Biomea Fusion (BMEA)
Occasionally, insider buying represents a slower-burning catalyst. And Biomea Fusion is a stock that fits that bill.
This promising cancer research firm went public in April at $20. But as the excitement wore off, share prices started to sink. Investors can now buy BMEA for under $10 today.
Yet insiders clearly sense an opportunity:
- CEO Thomas Butler bought $3.6 million
- COO/President Rainer Erdtmann bought $312,000
- Director Sotirios Stergiopoulos bought $380,000
I’m also on board. Biomea’s medical director, CEO and president all hail from Pharmacyclics, the firm that developed blockbuster drug Imbruvica and was subsequently bought by Abbvie for $21 billion.
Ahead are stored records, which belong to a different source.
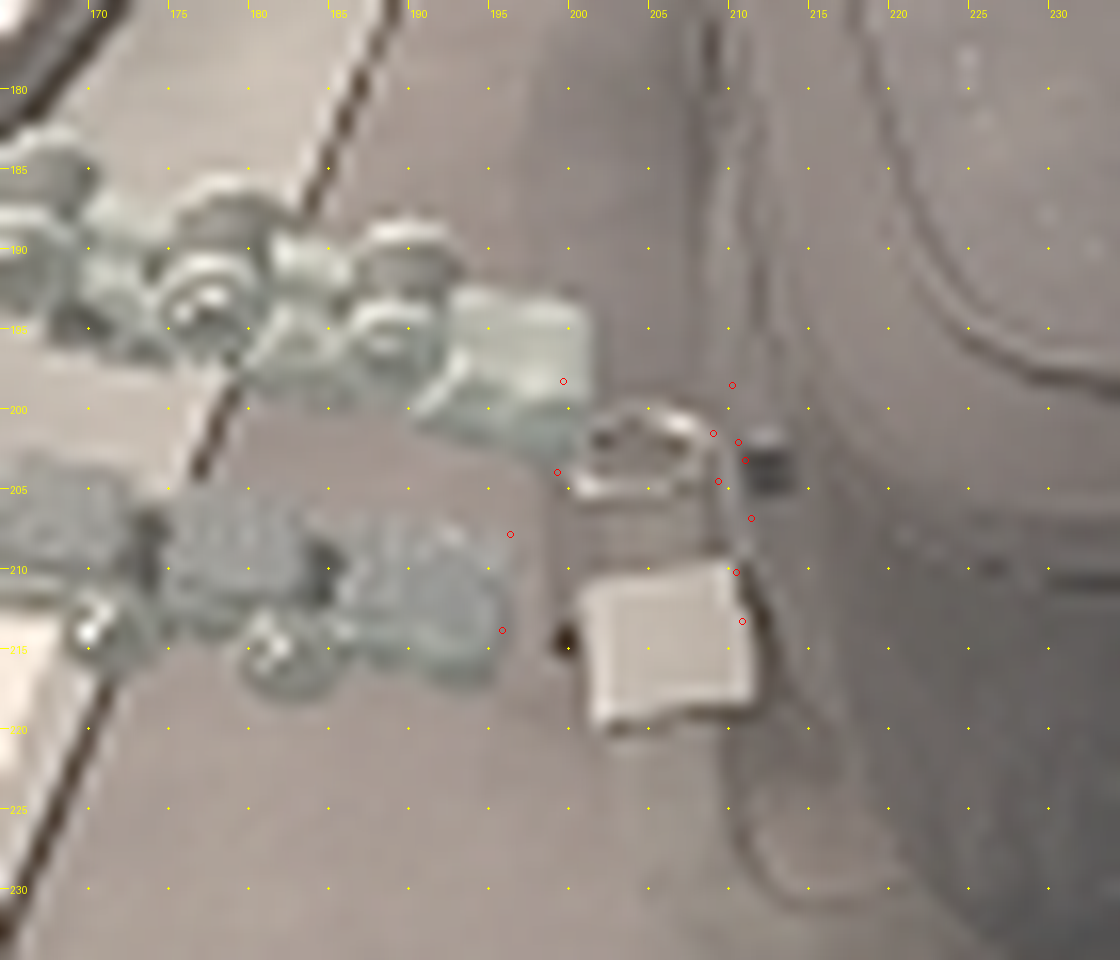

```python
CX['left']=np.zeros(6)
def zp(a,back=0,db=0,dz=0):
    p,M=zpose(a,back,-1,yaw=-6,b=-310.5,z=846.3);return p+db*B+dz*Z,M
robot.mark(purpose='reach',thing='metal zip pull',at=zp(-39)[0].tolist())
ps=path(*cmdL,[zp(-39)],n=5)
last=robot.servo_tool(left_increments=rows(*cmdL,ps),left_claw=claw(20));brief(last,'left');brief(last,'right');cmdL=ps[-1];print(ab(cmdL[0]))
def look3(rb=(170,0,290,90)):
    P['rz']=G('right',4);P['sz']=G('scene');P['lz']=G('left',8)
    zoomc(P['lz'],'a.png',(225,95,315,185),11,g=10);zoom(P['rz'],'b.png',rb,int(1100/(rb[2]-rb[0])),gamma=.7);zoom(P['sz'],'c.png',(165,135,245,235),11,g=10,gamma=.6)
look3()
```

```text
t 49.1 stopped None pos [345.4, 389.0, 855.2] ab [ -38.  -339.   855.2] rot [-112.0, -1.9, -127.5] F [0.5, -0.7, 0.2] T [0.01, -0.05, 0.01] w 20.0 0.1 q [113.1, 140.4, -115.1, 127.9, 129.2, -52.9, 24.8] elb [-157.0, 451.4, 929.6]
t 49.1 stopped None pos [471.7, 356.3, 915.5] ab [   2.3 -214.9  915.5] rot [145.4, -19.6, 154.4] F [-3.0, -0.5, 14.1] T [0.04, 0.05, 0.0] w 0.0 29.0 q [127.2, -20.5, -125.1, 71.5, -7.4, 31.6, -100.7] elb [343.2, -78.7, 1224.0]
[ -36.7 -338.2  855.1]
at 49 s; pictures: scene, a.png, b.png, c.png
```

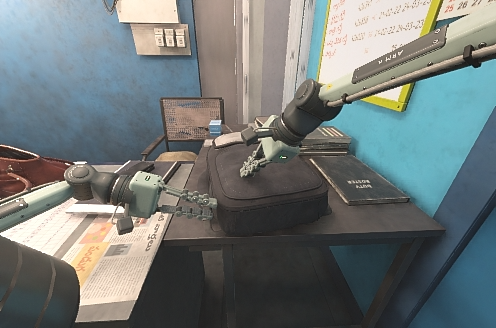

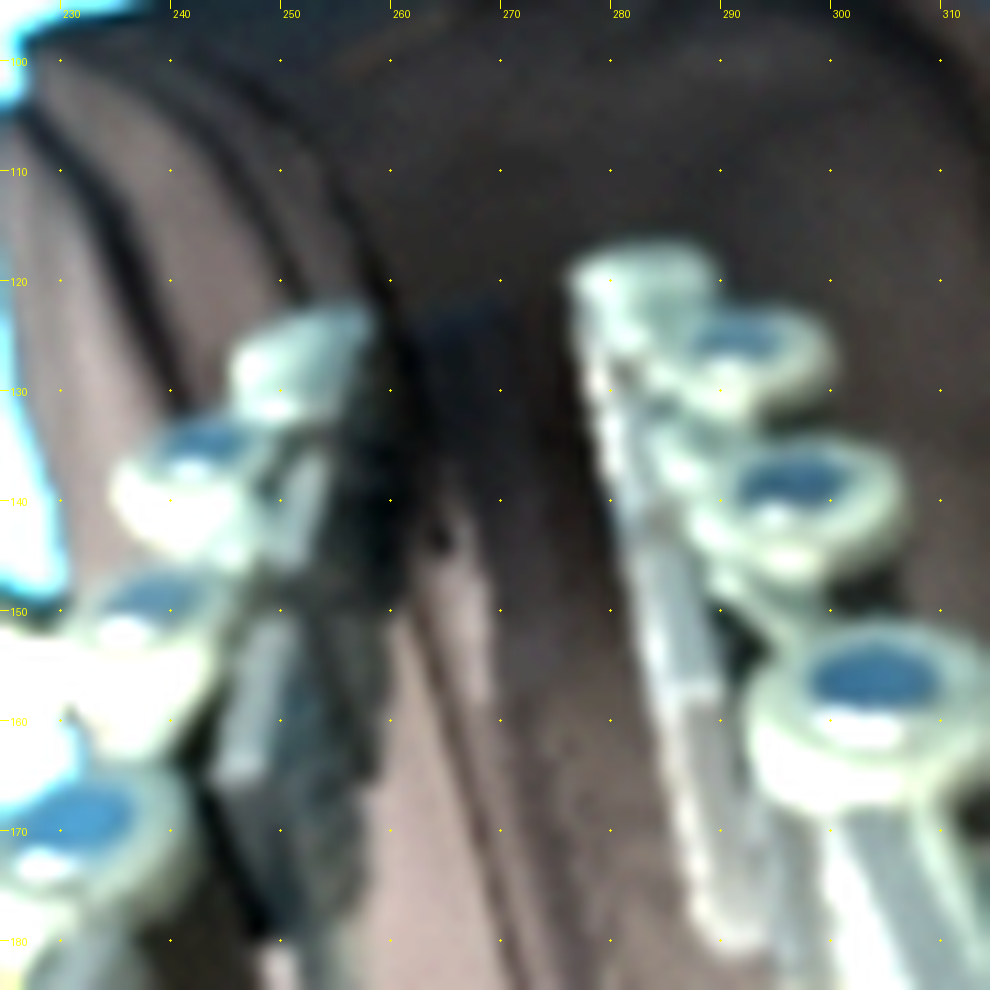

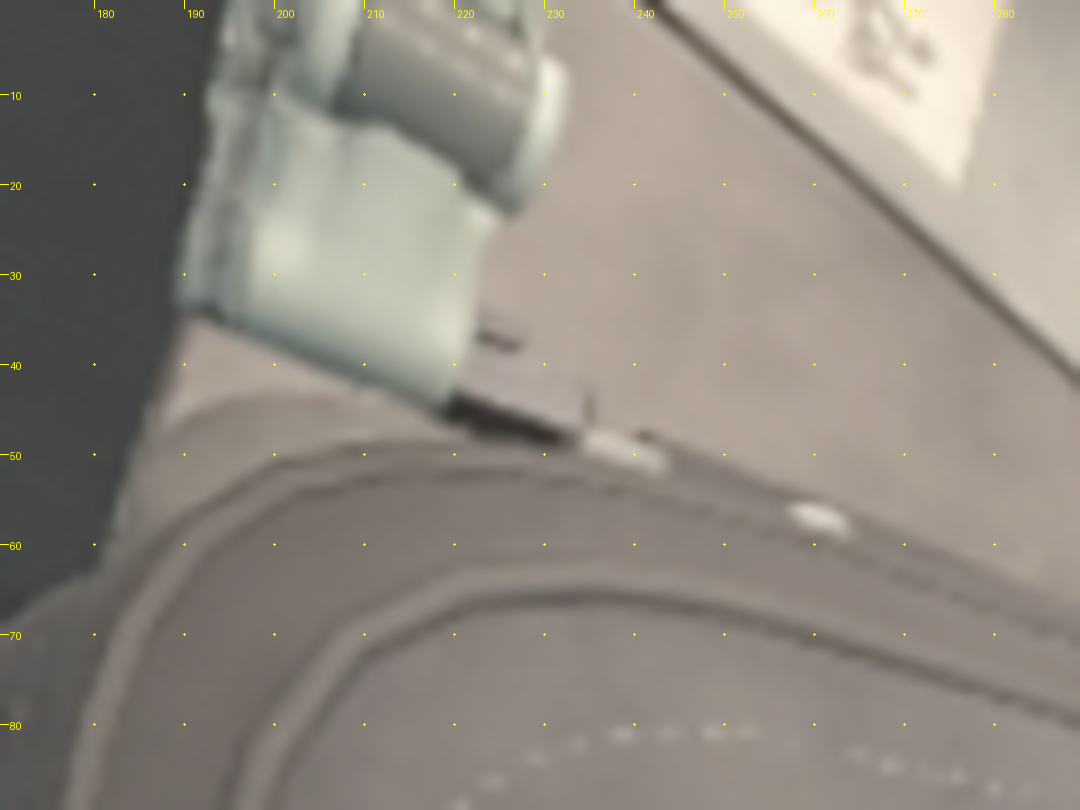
And BMEA’s lead drug candidate — a Menin-MLL inhibitor — uses a pathway that other studies have confirmed efficacy in leukemia treatment.
Though Biomea only filed its IND in mid-September, don’t bother waiting for Phase-1 clinical trials: BMEA’s $10 price tag looks like an excellent long-term Moonshot bet to make.
Volt Information Sciences (VOLT)
Finally, we have Volt Information Sciences, a staffing company whose stock has seesawed between $1 and $40 for the past three decades.
I personally love these types of bets because you can make money even if the stock goes nowhere. And the insiders apparently agree with me, given that they bought shares between $3 and $3.50:
- CEO Linda Perneau bought $10,000
- SVP Nancy Avedissian bought $8,500
- CFO Herber Mueller bought $10,000
- Director Bruce Goodman bought $16,750
- Director Arnold Ursaner bought $16,500
- Director William Grubbs bought $34,000
The tightening labor market is a likely culprit. Employers tend to shell out when labor is scarce; outfits like Volt benefit as long as they can pass fees through to employers.
On the original date of publication, Tom Yeung did not have (either directly or indirectly) any positions in the securities mentioned in this article.
Tom Yeung, CFA, is a registered investment advisor on a mission to bring simplicity to the world of investing.